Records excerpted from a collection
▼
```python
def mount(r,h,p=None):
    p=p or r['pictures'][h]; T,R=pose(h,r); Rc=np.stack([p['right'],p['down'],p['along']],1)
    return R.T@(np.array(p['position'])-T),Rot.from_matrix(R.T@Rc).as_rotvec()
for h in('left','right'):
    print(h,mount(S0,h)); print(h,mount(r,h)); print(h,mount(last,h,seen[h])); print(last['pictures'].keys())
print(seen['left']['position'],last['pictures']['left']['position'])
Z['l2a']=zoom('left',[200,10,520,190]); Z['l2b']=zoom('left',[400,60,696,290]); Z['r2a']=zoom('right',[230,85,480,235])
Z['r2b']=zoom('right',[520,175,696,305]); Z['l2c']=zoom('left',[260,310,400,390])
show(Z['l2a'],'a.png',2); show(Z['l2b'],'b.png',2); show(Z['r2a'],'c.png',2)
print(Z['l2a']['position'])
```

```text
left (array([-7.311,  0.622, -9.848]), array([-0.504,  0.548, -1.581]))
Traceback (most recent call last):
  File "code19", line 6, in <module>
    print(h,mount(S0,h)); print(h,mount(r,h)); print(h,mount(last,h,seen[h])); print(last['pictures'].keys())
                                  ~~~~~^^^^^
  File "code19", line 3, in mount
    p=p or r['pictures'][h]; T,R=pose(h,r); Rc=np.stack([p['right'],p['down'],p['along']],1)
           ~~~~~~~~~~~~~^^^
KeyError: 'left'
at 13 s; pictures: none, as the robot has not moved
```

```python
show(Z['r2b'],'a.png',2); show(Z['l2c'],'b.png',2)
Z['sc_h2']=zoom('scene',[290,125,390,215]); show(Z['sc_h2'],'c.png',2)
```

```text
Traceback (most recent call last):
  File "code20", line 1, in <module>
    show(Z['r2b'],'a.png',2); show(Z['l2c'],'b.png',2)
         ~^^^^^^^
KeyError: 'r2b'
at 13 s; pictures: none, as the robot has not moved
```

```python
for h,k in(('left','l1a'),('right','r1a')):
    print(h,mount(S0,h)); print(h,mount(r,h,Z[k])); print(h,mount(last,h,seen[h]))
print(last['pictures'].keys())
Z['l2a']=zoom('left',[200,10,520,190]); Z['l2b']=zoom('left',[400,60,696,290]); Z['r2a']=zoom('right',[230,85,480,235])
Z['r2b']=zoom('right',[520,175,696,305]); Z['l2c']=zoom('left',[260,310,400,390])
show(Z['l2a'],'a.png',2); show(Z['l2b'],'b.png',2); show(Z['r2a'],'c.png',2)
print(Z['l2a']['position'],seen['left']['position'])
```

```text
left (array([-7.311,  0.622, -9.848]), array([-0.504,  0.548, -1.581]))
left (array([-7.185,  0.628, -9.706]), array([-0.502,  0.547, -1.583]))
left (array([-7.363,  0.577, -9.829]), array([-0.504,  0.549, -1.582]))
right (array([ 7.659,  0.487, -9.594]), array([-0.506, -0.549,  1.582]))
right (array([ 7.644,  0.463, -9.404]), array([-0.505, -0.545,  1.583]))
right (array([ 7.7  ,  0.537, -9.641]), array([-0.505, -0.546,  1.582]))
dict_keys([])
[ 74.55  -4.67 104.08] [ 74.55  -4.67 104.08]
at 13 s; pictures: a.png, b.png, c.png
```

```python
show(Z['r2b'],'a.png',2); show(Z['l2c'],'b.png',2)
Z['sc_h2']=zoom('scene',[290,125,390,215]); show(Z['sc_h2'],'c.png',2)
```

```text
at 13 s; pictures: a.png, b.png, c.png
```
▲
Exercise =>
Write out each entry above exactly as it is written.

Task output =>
```python
def mount(r,h,p=None):
    p=p or r['pictures'][h]; T,R=pose(h,r); Rc=np.stack([p['right'],p['down'],p['along']],1)
    return R.T@(np.array(p['position'])-T),Rot.from_matrix(R.T@Rc).as_rotvec()
for h in('left','right'):
    print(h,mount(S0,h)); print(h,mount(r,h)); print(h,mount(last,h,seen[h])); print(last['pictures'].keys())
print(seen['left']['position'],last['pictures']['left']['position'])
Z['l2a']=zoom('left',[200,10,520,190]); Z['l2b']=zoom('left',[400,60,696,290]); Z['r2a']=zoom('right',[230,85,480,235])
Z['r2b']=zoom('right',[520,175,696,305]); Z['l2c']=zoom('left',[260,310,400,390])
show(Z['l2a'],'a.png',2); show(Z['l2b'],'b.png',2); show(Z['r2a'],'c.png',2)
print(Z['l2a']['position'])
```

```text
left (array([-7.311,  0.622, -9.848]), array([-0.504,  0.548, -1.581]))
Traceback (most recent call last):
  File "code19", line 6, in <module>
    print(h,mount(S0,h)); print(h,mount(r,h)); print(h,mount(last,h,seen[h])); print(last['pictures'].keys())
                                  ~~~~~^^^^^
  File "code19", line 3, in mount
    p=p or r['pictures'][h]; T,R=pose(h,r); Rc=np.stack([p['right'],p['down'],p['along']],1)
           ~~~~~~~~~~~~~^^^
KeyError: 'left'
at 13 s; pictures: none, as the robot has not moved
```

```python
show(Z['r2b'],'a.png',2); show(Z['l2c'],'b.png',2)
Z['sc_h2']=zoom('scene',[290,125,390,215]); show(Z['sc_h2'],'c.png',2)
```

```text
Traceback (most recent call last):
  File "code20", line 1, in <module>
    show(Z['r2b'],'a.png',2); show(Z['l2c'],'b.png',2)
         ~^^^^^^^
KeyError: 'r2b'
at 13 s; pictures: none, as the robot has not moved
```

```python
for h,k in(('left','l1a'),('right','r1a')):
    print(h,mount(S0,h)); print(h,mount(r,h,Z[k])); print(h,mount(last,h,seen[h]))
print(last['pictures'].keys())
Z['l2a']=zoom('left',[200,10,520,190]); Z['l2b']=zoom('left',[400,60,696,290]); Z['r2a']=zoom('right',[230,85,480,235])
Z['r2b']=zoom('right',[520,175,696,305]); Z['l2c']=zoom('left',[260,310,400,390])
show(Z['l2a'],'a.png',2); show(Z['l2b'],'b.png',2); show(Z['r2a'],'c.png',2)
print(Z['l2a']['position'],seen['left']['position'])
```

```text
left (array([-7.311,  0.622, -9.848]), array([-0.504,  0.548, -1.581]))
left (array([-7.185,  0.628, -9.706]), array([-0.502,  0.547, -1.583]))
left (array([-7.363,  0.577, -9.829]), array([-0.504,  0.549, -1.582]))
right (array([ 7.659,  0.487, -9.594]), array([-0.506, -0.549,  1.582]))
right (array([ 7.644,  0.463, -9.404]), array([-0.505, -0.545,  1.583]))
right (array([ 7.7  ,  0.537, -9.641]), array([-0.505, -0.546,  1.582]))
dict_keys([])
[ 74.55  -4.67 104.08] [ 74.55  -4.67 104.08]
at 13 s; pictures: a.png, b.png, c.png
```

```python
show(Z['r2b'],'a.png',2); show(Z['l2c'],'b.png',2)
Z['sc_h2']=zoom('scene',[290,125,390,215]); show(Z['sc_h2'],'c.png',2)
```

```text
at 13 s; pictures: a.png, b.png, c.png
```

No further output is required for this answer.